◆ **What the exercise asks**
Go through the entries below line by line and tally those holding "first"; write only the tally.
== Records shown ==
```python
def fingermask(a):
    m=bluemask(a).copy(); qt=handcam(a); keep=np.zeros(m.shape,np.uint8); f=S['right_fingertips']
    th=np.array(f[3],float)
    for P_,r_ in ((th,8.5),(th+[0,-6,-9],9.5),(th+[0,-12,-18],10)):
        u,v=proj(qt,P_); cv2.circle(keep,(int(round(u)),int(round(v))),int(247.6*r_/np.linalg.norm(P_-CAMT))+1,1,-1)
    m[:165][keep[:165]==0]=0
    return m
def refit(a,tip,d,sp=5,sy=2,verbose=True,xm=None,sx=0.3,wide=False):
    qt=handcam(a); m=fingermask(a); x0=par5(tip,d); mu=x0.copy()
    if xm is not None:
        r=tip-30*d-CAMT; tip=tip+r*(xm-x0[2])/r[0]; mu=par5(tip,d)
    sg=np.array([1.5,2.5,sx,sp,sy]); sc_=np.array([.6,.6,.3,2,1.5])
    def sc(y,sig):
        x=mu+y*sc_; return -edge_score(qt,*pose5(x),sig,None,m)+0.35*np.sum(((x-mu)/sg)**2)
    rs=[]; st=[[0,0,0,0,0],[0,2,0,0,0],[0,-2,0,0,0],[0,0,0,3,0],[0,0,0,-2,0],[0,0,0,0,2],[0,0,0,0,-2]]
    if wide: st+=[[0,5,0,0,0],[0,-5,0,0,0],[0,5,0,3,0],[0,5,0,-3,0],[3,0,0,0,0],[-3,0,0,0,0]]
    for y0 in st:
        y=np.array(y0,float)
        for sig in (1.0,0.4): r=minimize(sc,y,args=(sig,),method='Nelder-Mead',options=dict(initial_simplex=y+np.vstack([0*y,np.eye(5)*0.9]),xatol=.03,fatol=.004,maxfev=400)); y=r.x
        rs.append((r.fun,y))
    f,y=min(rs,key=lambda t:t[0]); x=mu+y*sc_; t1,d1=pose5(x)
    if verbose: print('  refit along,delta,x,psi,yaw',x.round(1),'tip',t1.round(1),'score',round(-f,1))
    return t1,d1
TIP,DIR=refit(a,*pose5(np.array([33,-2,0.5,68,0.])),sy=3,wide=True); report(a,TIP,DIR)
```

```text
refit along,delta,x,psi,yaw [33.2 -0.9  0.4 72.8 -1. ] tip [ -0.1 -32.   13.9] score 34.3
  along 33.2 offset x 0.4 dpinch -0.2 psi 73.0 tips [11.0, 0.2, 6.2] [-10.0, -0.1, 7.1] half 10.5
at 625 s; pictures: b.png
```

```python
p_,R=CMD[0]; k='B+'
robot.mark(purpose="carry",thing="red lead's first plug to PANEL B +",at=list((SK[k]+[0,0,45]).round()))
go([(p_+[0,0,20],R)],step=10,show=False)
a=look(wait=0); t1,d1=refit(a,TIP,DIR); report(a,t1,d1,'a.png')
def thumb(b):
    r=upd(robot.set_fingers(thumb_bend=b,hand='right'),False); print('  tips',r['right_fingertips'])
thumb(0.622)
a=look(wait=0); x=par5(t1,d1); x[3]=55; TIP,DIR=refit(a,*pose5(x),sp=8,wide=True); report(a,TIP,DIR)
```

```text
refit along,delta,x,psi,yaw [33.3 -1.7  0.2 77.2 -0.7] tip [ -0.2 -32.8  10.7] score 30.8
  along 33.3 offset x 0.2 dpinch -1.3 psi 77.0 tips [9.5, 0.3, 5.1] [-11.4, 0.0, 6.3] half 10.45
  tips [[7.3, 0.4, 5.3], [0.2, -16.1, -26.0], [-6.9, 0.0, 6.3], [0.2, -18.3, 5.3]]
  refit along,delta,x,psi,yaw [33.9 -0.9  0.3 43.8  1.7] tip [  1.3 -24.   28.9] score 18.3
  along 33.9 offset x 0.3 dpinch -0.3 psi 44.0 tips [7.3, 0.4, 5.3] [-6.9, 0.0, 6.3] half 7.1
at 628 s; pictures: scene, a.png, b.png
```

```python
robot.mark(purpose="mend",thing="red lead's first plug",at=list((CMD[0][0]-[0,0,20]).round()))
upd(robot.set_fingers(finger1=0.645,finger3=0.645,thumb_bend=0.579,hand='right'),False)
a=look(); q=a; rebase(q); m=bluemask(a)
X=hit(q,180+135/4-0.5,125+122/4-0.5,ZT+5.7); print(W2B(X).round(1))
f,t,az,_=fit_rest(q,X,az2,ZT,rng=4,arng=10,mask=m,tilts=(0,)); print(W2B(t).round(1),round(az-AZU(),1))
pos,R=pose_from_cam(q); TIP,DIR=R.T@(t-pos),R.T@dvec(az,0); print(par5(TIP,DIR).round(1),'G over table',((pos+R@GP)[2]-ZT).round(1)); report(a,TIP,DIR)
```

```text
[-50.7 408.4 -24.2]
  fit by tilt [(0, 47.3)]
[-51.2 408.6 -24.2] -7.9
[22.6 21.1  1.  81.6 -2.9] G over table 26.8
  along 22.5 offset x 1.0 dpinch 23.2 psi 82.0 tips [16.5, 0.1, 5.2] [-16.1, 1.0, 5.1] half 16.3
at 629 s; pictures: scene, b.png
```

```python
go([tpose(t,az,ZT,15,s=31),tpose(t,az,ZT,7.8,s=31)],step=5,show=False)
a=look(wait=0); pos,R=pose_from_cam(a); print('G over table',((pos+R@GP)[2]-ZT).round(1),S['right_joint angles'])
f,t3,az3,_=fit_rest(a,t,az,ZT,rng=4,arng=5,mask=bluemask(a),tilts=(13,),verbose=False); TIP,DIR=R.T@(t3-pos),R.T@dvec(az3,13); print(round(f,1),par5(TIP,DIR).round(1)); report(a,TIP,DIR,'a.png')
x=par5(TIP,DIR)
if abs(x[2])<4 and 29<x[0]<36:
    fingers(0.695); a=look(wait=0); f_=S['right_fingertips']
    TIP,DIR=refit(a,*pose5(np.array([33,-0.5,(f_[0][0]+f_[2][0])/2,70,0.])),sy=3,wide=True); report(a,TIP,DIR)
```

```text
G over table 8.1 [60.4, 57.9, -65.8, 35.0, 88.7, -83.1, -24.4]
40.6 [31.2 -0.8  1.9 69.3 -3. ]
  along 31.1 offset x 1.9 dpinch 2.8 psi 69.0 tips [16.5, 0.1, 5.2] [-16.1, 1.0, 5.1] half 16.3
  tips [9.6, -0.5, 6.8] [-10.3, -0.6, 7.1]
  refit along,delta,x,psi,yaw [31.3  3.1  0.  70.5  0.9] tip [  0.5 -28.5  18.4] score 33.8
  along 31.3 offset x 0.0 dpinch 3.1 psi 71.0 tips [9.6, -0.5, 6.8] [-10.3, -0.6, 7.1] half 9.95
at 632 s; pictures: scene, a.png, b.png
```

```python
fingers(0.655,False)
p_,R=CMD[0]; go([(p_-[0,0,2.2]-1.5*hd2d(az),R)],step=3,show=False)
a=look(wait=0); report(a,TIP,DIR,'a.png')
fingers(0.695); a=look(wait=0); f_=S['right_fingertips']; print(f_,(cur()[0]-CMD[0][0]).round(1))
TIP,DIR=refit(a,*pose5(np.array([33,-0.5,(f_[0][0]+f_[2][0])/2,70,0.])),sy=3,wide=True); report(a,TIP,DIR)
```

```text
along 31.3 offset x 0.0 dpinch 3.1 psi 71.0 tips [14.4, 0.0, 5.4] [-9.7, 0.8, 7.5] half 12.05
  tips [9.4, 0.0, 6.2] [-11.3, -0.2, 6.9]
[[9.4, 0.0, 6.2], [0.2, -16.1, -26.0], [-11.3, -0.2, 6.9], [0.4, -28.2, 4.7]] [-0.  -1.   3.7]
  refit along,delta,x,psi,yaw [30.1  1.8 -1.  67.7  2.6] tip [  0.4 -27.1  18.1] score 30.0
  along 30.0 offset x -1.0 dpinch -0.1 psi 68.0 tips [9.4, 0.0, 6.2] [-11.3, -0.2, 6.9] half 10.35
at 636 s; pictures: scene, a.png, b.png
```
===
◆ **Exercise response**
2